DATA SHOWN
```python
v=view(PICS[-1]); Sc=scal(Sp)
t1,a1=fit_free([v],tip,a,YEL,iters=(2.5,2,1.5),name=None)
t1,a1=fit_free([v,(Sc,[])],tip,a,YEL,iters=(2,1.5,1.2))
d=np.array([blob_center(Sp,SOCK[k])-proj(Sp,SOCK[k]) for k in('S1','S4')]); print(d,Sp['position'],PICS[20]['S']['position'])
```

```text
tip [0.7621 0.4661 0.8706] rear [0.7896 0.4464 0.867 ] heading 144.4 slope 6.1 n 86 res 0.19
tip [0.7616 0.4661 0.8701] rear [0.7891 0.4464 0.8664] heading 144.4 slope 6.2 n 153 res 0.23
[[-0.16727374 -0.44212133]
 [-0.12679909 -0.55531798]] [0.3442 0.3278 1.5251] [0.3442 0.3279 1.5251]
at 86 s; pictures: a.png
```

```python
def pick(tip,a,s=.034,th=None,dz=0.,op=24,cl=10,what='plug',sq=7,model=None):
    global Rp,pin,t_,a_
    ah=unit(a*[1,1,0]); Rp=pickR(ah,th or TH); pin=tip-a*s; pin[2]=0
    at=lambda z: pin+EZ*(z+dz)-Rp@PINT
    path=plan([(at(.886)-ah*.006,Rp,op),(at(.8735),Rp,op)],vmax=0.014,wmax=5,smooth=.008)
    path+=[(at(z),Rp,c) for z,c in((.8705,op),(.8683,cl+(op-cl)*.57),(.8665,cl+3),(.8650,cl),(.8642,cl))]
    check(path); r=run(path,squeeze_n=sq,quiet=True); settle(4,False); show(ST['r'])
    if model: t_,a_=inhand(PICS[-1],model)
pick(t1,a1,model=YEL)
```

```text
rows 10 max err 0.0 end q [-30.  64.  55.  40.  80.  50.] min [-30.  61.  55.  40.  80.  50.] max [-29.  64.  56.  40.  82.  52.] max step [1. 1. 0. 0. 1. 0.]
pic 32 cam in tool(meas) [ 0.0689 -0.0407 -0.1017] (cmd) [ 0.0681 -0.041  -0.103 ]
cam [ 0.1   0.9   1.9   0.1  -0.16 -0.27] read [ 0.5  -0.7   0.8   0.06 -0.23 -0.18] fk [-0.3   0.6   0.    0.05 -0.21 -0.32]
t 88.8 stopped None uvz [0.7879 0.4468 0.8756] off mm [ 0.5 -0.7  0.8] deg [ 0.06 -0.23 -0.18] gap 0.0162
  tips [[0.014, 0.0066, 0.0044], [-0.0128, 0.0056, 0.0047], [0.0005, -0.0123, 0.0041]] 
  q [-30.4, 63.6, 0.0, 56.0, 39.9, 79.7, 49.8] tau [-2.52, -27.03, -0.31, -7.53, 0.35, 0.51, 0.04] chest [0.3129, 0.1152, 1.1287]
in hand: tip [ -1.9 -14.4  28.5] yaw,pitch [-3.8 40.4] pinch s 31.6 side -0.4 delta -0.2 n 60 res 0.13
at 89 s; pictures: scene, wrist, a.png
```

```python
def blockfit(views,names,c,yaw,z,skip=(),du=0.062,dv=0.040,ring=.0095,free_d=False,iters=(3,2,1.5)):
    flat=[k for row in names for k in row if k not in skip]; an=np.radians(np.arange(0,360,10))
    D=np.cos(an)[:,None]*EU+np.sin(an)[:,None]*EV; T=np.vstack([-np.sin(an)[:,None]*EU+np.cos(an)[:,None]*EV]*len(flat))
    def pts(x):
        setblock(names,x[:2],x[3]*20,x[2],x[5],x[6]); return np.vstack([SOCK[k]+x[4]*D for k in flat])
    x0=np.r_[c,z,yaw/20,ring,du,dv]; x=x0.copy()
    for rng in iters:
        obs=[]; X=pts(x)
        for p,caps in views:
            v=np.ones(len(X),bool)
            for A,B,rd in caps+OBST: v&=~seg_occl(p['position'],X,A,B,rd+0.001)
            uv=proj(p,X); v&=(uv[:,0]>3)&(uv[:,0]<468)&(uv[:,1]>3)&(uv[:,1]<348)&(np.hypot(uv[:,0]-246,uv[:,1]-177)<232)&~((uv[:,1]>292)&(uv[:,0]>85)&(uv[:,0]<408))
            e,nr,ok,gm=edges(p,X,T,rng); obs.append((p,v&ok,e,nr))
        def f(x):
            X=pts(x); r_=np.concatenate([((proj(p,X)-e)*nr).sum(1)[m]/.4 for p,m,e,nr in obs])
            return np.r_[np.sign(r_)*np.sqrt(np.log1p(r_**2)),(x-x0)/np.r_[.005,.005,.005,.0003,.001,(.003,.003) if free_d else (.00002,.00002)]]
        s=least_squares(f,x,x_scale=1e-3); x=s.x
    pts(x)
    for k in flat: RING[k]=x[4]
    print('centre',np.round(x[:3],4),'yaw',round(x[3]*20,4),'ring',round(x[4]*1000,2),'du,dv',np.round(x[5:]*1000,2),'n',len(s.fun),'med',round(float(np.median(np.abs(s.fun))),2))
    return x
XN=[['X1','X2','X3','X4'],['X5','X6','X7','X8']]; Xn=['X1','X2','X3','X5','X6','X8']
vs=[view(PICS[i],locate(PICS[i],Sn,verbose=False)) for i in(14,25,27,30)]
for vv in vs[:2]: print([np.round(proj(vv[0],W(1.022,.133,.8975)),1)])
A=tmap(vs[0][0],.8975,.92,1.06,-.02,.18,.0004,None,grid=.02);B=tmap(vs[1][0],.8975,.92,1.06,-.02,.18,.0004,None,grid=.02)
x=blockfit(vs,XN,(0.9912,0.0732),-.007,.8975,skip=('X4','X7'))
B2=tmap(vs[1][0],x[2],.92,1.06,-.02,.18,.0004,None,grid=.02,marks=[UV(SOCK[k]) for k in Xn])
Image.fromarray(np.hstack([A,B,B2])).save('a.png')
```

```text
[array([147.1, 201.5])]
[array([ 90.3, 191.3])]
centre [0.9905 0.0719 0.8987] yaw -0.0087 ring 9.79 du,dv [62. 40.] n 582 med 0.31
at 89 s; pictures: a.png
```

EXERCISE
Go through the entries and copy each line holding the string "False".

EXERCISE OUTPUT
    check(path); r=run(path,squeeze_n=sq,quiet=True); settle(4,False); show(ST['r'])
def blockfit(views,names,c,yaw,z,skip=(),du=0.062,dv=0.040,ring=.0095,free_d=False,iters=(3,2,1.5)):
vs=[view(PICS[i],locate(PICS[i],Sn,verbose=False)) for i in(14,25,27,30)]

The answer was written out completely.